Noble y sólida segunda película, y confirmación de que Hermes Paralluelo es uno de los directores más talentosos y singulares de España.
Ningún fenómeno más determinante y equívoco que el tiempo. Objeto de la filosofía y la física, variable económica para medir la productividad y su valor, condición estructural que articula el ocio, por donde se mire el tiempo es el concepto que atraviesa todo y a su vez es paradójicamente inaprensible. Excepto, tal vez, en el cine. Filmar algo es siempre capturar el tiempo en su duración. Materia primera del cine: la extensión del tiempo. Magia materialista del cine: repetir ese tiempo específico todo el tiempo que se desee, falsa proeza ontológica por la que la irreversibilidad del tiempo se conquista en la ilusión.
Hermes Paralluelo, el director catalán que debutó con Yatasto, la mejor película cordobesa filmada hasta el momento, sabe de la importancia del tiempo. ¿Cómo filmarlo? La evidencia absoluta del tiempo, fuera de la medición interesada y pragmática que garantiza la invención del reloj, estriba en el cuerpo. Las transformaciones físicas del cuerpo constituyen la marca del tiempo. De ahí que cualquier película cuyos actores principales sean abuelos introduce el tiempo inevitablemente. ¿Cómo filmar la senectud? No es una pregunta entre otras, pues la vejez suele quedar en fuera de campo o simplemente se la mistifica como período de sabiduría automática y edad de travesuras tardías.
En las antípodas de Elsa y Fred en sus dos versiones, o de todos esos filmes en los que los viejos quieren comportarse como jóvenes, Paralluelo, en No todo es vigilia, consigue dar con la sustancia de la vejez filmando a sus propios abuelos, quienes están juntos desde hace más de 60 años y han dejado de percibir el tiempo como un horizonte abierto. La vejez conlleva una forma de percepción, aguda y potencialmente libre de ciertos enredos subjetivos, y Paralluelo tratará de trabajar sobre ello intensificando la percepción de los actos cotidianos.

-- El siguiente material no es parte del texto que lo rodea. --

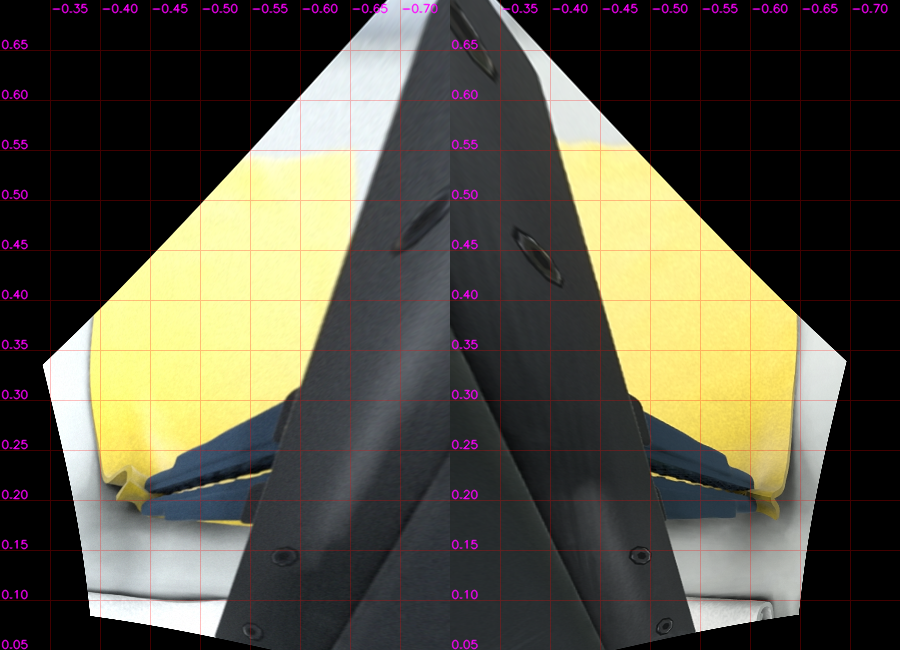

La película está dividida en dos segmentos identificables; el primer movimiento, marcado por cuatro panorámicas hermosas sobre un paisaje nevado, transcurre entero en un hospital en España. Antonio tiene que hacerse un conjunto de estudios y Felisa simplemente lo acompaña. La pulcritud del hospital es tan ostensible como su carácter espectral. Hay aquí una intuición: la vejez implica una modificación perceptiva respecto del límite del propio cuerpo y su vinculación con el espacio circundante. Es por eso que Paralluelo elije mantener cierta distancia respecto de una lectura sociológica de esa institución y prioriza un abordaje físico de la interacción espacial entre los cuerpos de sus abuelos y algunos pacientes y todo el mobiliario e instrumental del hospital. Dicho abordaje tiene un apoyo notable en el concepto sonoro del filme, por el cual la realidad sonora del hospital tiende a concentrarse en sonidos específicos y abstraerse. Hay un pasaje visualmente estupendo en el que Antonio tiene que pasar por un tomógrafo. El director descubre entonces una relación directa entre el cuerpo de su abuelo y la luz del láser, un cruce entre lo biológico y lo técnico que se transforma frente al lente y adquiere un valor estético. Hay más ejemplos como ese.

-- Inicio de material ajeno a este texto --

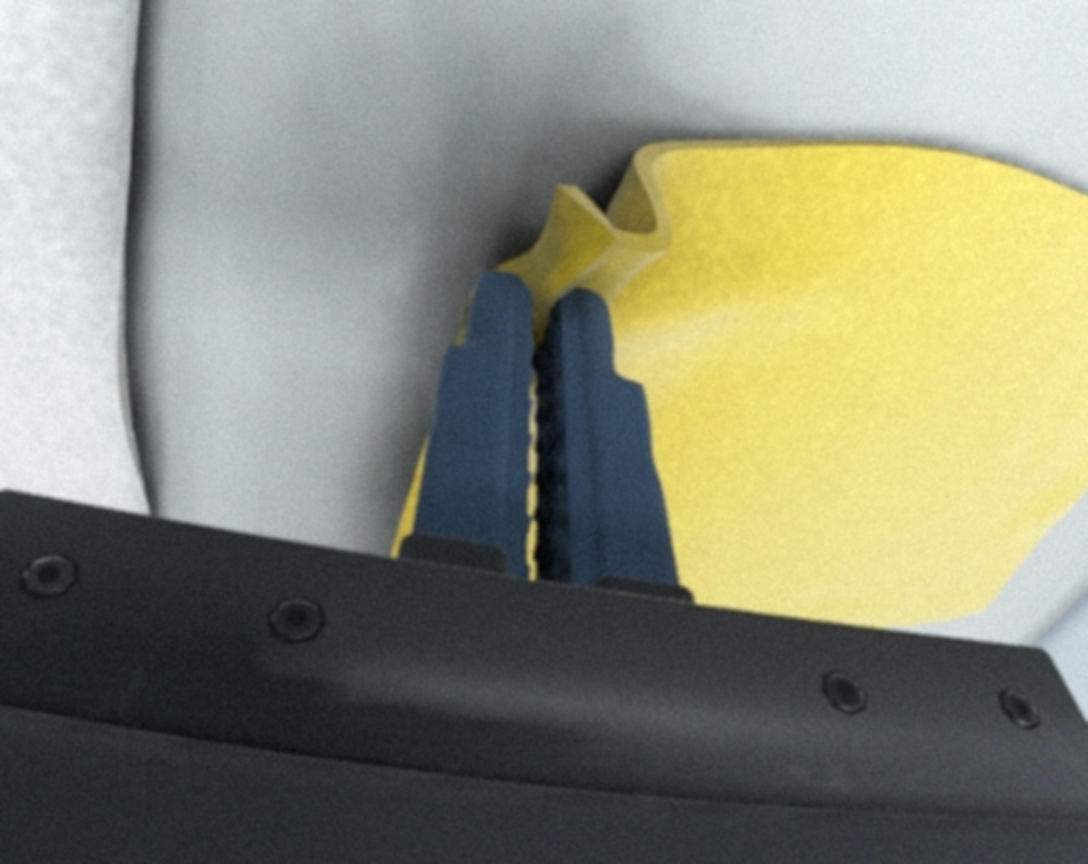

Pero es en el segundo movimiento en donde No todo es vigilia alcanza un lirismo discreto y su emotiva historia de amor se percibe en toda su dimensión cronológica. La cotidianidad de los abuelos se circunscribe a actos domésticos menores y nada parece suceder hasta que en una noche Paralluelo desata, a partir de un travelling misterioso que va de una habitación a otra mientras suena un timbre y los abuelos duermen, una inquietante atmósfera que patentiza lo que implica tanto el hecho de estar solos como el de estar con alguien en el momento particular en que el tiempo se consume sin extensión. Los abuelos suelen dormir en habitaciones separadas; sin embargo, en esa noche, el abuelo se levantará de la cama y buscará dormir con su compañera de toda la vida.
Antonio y Felisa despertarán juntos. Lo que sucede en esos minutos, durante los cuales los viejos charlan un poco vistos desde un plano medio en picado, constituye una forma sensible de presentar la vida en pareja como una travesía en el tiempo. Hay una sorpresa posterior, una prueba, la más contundente, de que así ha sido. Es el único pasaje musicalizado, instante en que vemos el tiempo enteramente desnudo. El dios que devora a los hombres no es necesariamente un monstruo. No todo es vigilia es la confirmación del lado luminoso de lo irreparable.